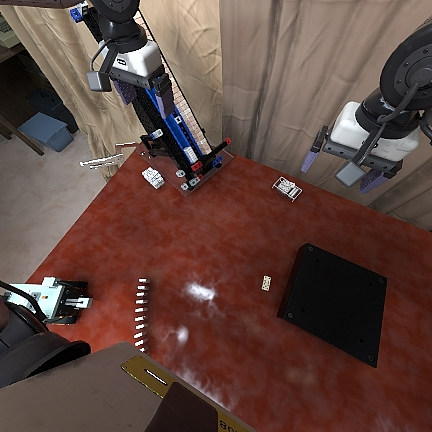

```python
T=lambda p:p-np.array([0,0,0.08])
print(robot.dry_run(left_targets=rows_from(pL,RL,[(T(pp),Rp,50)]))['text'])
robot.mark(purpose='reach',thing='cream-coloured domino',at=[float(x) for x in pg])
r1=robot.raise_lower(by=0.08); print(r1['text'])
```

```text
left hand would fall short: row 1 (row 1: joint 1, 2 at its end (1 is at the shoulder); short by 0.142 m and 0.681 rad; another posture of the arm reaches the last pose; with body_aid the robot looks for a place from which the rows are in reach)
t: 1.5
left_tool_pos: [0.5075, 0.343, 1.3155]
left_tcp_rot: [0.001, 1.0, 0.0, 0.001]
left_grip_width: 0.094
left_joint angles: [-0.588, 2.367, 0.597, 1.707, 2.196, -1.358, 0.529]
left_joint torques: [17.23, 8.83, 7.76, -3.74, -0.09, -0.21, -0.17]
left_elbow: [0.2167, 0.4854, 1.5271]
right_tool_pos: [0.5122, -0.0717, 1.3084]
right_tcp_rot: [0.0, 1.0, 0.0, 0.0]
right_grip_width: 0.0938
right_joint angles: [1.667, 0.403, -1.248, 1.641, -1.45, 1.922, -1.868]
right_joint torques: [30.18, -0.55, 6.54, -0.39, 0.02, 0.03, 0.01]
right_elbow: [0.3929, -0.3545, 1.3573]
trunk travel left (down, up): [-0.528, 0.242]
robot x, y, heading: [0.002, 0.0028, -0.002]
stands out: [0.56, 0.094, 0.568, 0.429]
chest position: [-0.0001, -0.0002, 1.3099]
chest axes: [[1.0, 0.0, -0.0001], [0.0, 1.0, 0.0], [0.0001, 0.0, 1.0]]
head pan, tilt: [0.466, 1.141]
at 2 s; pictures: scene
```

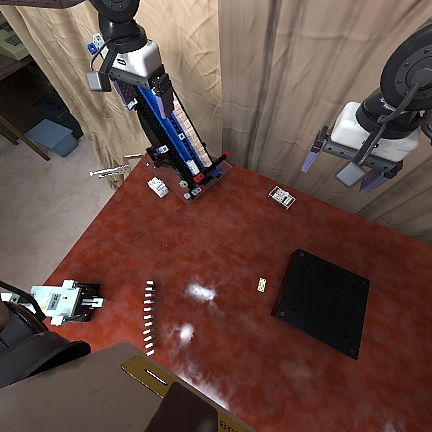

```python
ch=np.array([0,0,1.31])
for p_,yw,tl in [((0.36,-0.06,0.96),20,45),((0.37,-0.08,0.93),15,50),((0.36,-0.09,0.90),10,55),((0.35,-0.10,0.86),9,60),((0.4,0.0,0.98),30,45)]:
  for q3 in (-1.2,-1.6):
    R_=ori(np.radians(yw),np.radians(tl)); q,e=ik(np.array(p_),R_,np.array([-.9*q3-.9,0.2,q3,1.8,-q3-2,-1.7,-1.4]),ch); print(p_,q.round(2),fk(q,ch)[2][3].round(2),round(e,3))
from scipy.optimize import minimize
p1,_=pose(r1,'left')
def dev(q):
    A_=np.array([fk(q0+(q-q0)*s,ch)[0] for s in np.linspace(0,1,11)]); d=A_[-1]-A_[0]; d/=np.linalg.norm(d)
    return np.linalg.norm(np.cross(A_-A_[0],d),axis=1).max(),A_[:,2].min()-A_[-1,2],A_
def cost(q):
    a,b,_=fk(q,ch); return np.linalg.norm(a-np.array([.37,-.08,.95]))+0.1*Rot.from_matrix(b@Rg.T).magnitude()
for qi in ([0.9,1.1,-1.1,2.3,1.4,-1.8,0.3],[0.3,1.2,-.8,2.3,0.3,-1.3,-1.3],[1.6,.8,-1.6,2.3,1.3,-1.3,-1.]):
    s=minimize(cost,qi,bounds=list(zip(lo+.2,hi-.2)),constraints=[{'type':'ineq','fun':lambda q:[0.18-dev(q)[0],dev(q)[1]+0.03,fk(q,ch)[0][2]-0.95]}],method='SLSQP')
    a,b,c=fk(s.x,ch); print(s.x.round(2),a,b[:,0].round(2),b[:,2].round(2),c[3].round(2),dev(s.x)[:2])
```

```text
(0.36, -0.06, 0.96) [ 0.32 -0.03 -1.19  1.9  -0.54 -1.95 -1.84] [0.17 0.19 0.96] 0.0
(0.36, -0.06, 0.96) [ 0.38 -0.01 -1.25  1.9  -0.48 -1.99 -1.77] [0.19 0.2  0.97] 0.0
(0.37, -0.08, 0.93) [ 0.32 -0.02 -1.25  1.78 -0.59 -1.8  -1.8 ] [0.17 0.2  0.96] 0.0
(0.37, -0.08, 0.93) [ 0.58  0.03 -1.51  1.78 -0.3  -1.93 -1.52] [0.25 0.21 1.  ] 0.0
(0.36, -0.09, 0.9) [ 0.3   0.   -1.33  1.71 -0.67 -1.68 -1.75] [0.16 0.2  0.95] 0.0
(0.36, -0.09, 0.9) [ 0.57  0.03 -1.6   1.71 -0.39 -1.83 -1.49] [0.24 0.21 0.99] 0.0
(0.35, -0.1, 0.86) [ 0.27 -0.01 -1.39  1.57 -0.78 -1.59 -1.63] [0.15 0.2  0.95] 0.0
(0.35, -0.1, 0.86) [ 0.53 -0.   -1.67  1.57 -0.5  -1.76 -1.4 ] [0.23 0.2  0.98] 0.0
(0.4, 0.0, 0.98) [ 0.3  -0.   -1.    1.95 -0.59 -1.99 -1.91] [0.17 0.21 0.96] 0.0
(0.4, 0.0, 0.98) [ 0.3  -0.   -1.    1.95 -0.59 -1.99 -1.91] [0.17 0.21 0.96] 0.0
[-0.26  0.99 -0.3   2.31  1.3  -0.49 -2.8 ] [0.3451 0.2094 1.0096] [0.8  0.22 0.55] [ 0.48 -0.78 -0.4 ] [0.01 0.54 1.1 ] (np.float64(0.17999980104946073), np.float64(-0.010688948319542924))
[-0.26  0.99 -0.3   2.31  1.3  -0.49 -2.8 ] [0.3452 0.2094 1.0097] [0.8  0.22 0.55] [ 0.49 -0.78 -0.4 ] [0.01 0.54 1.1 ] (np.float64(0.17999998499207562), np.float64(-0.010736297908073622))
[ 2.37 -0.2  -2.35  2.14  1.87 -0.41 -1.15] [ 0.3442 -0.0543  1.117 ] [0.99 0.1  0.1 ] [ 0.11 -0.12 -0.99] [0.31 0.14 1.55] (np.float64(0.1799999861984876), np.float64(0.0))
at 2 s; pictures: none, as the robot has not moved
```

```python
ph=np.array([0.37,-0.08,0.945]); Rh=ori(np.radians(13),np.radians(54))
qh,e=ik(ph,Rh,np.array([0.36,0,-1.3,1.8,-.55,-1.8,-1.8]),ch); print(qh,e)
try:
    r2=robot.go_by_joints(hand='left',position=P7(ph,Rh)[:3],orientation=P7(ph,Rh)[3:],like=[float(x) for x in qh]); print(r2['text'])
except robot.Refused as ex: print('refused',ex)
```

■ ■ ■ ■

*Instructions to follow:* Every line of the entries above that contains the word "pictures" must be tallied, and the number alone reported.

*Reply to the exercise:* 2